TOP 10
10. FRANCOFONIA di Aleksandr Sokurov. Sokurov sembra ripartire da dove aveva lasciato il suo capolavoro Arca Russa: nell’immensità dell’immagine, nella vacuità dello sguardo, in questo mare di suggestioni artistiche e storiche. È tuttavia lontano dalla coerenza stilistica di quel film, qui i linguaggi si amalgamano, le inquadrature si affastellano, in un incedere sincopato tra luoghi e tempo, stanze, quadri, presente e passato. Il regista russo non inquadra solamente l’arte pittorica presente al Louvre (in meravigliosi carrelli in avanti che danno una resa plastica ai soggetti dei quadri, quasi uscissero dalla cornice), ma la rende protagonista con evocative soggettive delle statue che osservano chi le osserva; non solo racconta la Storia di uno dei più famosi musei al mondo e di tutti i riferimenti storici che questo possa suggerire, e non solo osa accostare la guerra all’arte, e farci intendere che sono più unite di quanto si possa pensare, ma tra i fotogrammi di Francofonia compare anche, teoreticamente ed intimamente, il cinema: c’è una scena emblematica del film dove viene richiamato un avvenimento storico, e la voice over esprime il desiderio della bellezza di poter vedere come sono andate realmente le vicende: così un “ciak” mette in moto l’azione, dà via alla magia, e rende possibile quel “vedere”. Sokurov crea un film come al solito potente, che pretende tanto dal suo spettatore, ma proprio da questa pretesa trae la sua forza, perché riesce a far nascere emozioni, curiosità, e in tutto questo coinvolgere.

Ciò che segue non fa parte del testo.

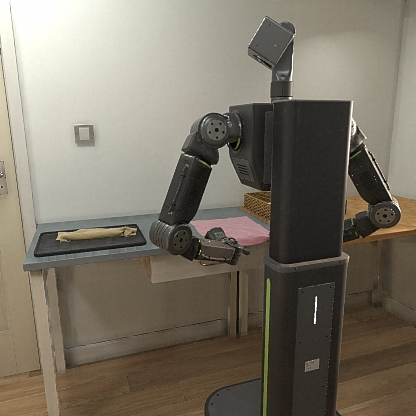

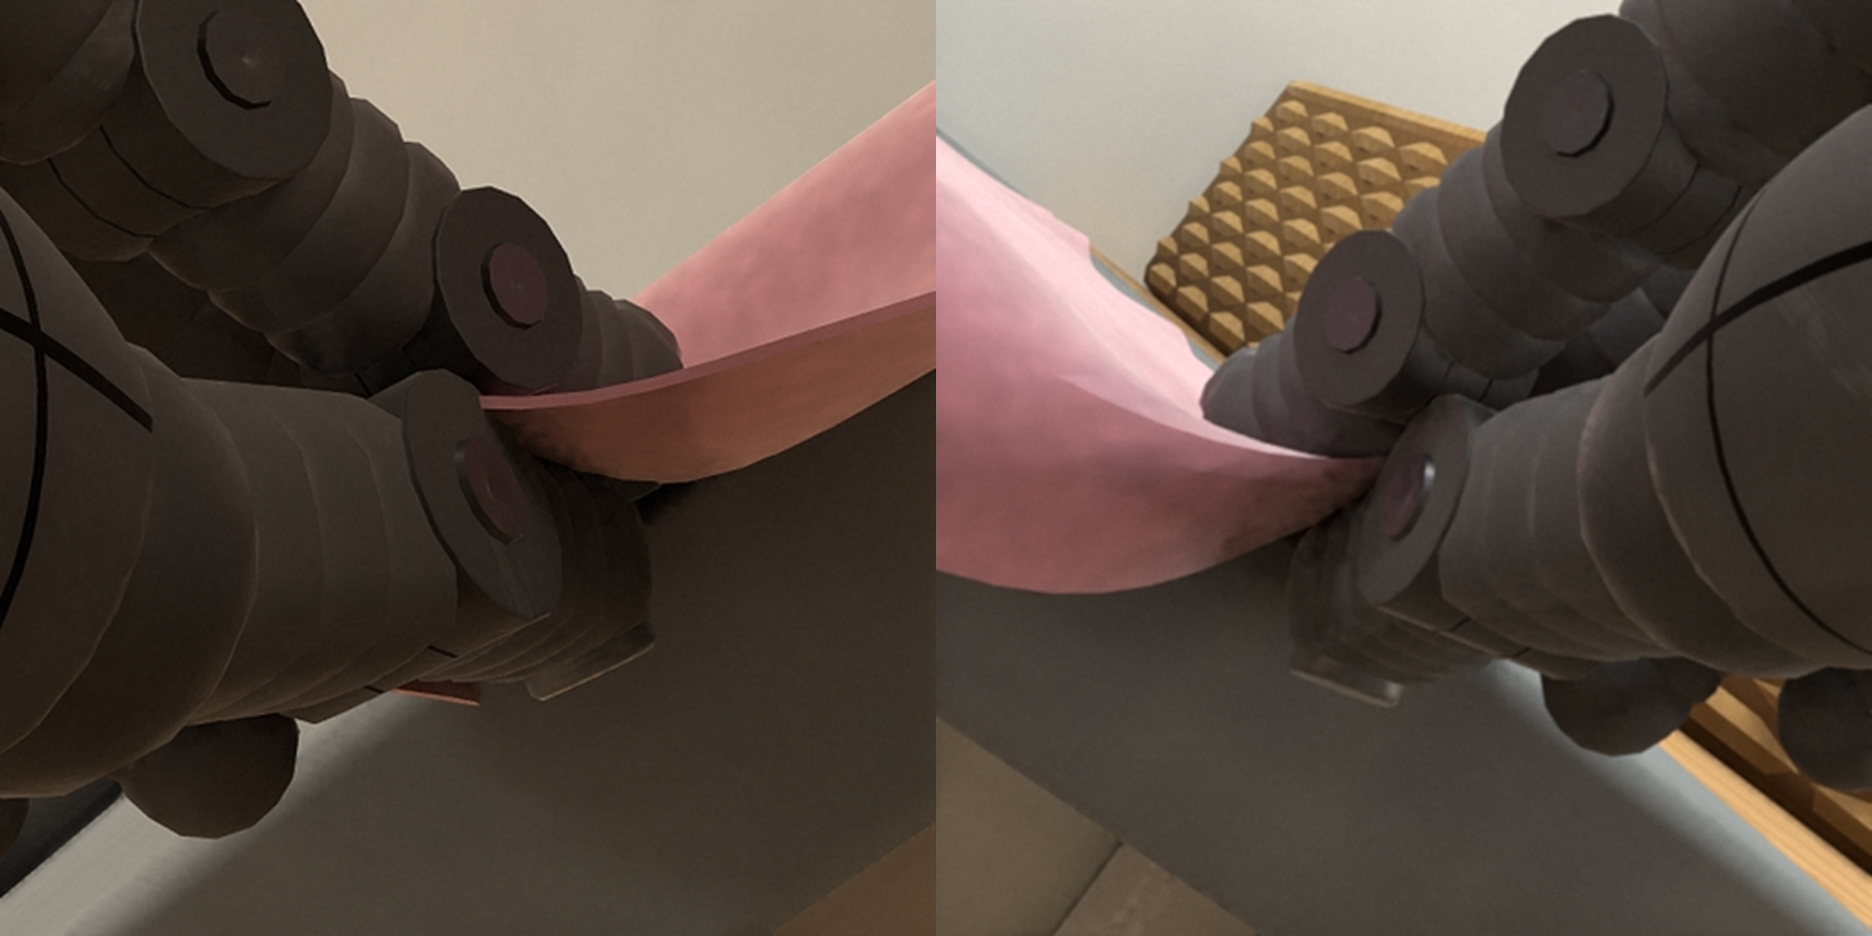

9. VIZIO DI FORMA di Paul Thomas Anderson. Tutto il senso dell’ultimo film di Anderson è nel suo titolo, “vizio di forma”. Il vizio di forma del protagonista Doc, il vizio di forma in cui si perde, placidamente, Anderson: e fa perdere anche noi in un film fluido, annacquato, sospeso, dai colori pastello, dove tutto è ovattato e rarefatto, è lasciato così all’evocazione e alle epifanie. Come Michael Mann, PTA sposta lo sguardo, impone questo spostamento a noi, ci chiede di fluire, e di non restare fermi. Accettare quindi un cinema che come il protagonista di questo film, è un vizio di forma, è inetto, e imperfetto: “come si fa a sapere se si vive per amore di sé o per amore della vita? Non lo può sapere nessuno con certezza. Il limite, intendo, è fluido”, scriveva un altro illustre Mann, e sembra parlare proprio di questo protagonista. Ma allo stesso tempo è potentemente umano, sensibile, e sì, paradossalmente inflessibile, retto, nel fluire al quale si abbandona.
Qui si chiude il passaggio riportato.